The Chinese government has made a concerted effort in recent years to increase China’s presence and influence in the United Nations. CDT reported last week about Beijing’s years-long campaign to strengthen its diplomatic clout, which has won it leadership positions in four of the 15 specialized agencies and groups in the U.N. For the Financial Times this week, James Kynge and Nian Liu wrote about China’s leadership of the U.N.’s telecoms agency, which has sparked controversy amid global concerns about Chinese telecoms giant Huawei:

Zhao Houlin is head of the UN’s telecoms agency, an independent international arbiter that sets some of the rules shaping the modern technology industry. But that does not stop him from letting his patriotism burst into the open.
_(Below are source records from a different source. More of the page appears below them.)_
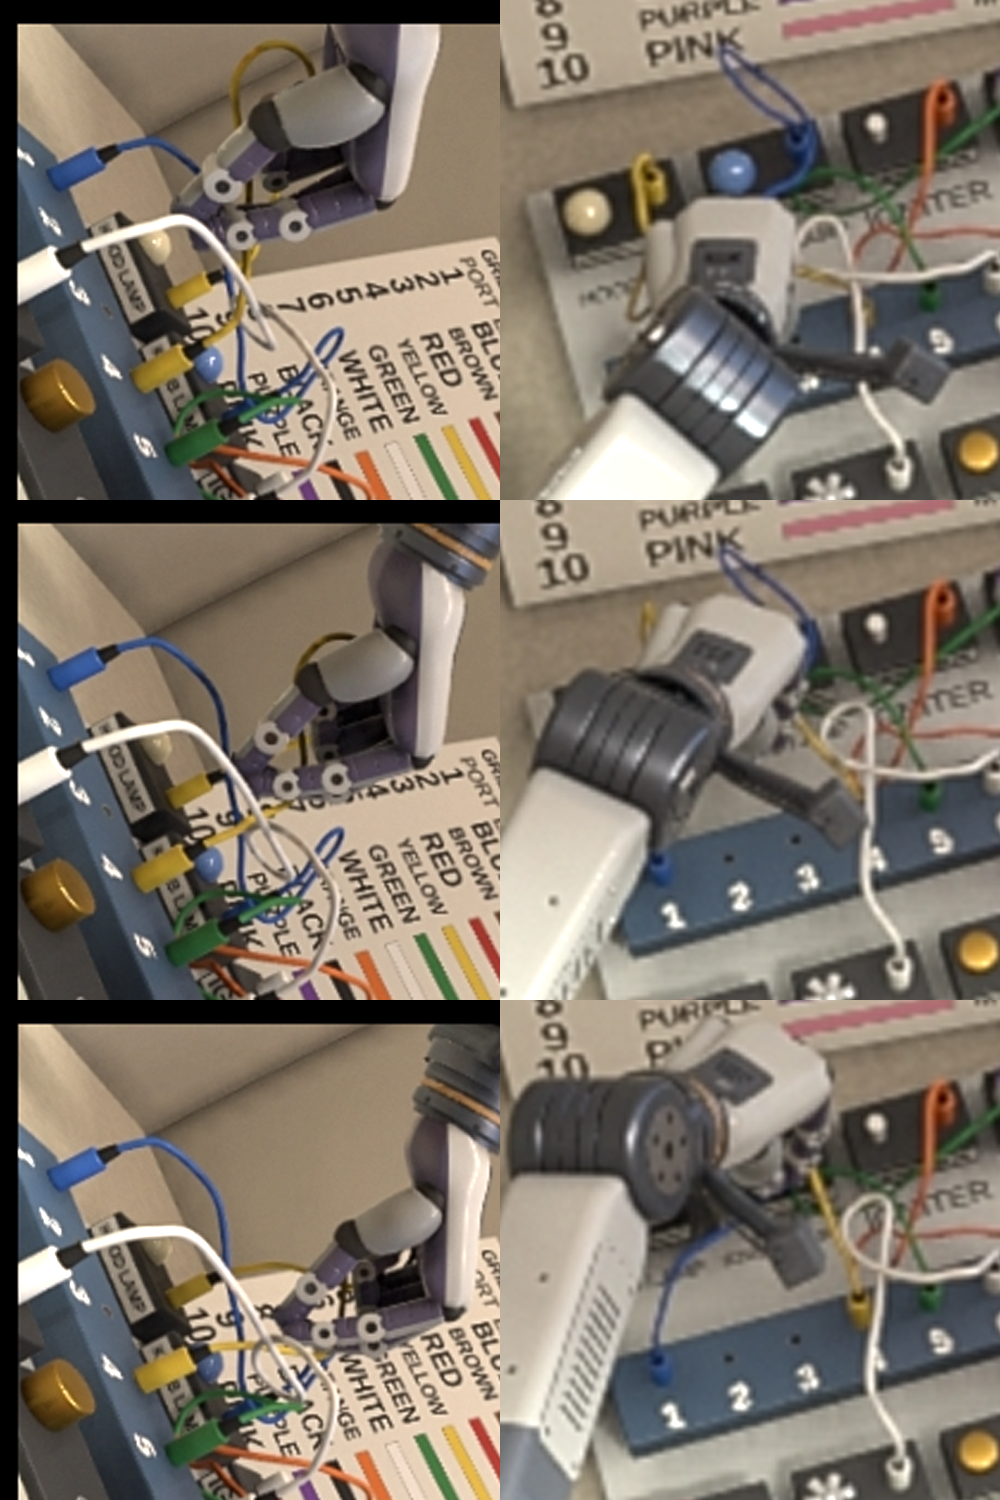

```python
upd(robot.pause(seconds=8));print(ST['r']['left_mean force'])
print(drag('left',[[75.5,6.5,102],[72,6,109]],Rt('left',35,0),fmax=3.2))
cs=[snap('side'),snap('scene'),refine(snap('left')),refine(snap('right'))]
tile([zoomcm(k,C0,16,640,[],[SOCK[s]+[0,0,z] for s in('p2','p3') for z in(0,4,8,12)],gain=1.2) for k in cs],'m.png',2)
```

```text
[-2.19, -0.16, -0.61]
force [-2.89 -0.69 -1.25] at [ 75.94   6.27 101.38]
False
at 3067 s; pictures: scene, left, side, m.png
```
A former government official in China, Mr Zhao has repeatedly lionised the Belt and Road Initiative, the pet project of Chinese president Xi Jinping to invest in overseas infrastructure. He has also defended Huawei, the controversial Chinese telecoms champion, against US accusations that its equipment can be used for espionage.

“Those preoccupations with Huawei equipment, up to now there is no proof so far,” Mr Zhao, who is secretary-general of the International Telecommunication Union, told reporters in Geneva last year. “I would encourage Huawei to be given equal opportunities to bid for business.” [Source]

Even if China fails to gain a seat on the Human Rights Council, it is all but assured that another major rights violator will win a seat. Just five countries are contesting the four available seats in the Asia-Pacific group, including China, Saudi Arabia, Nepal, Pakistan, and Uzbekistan.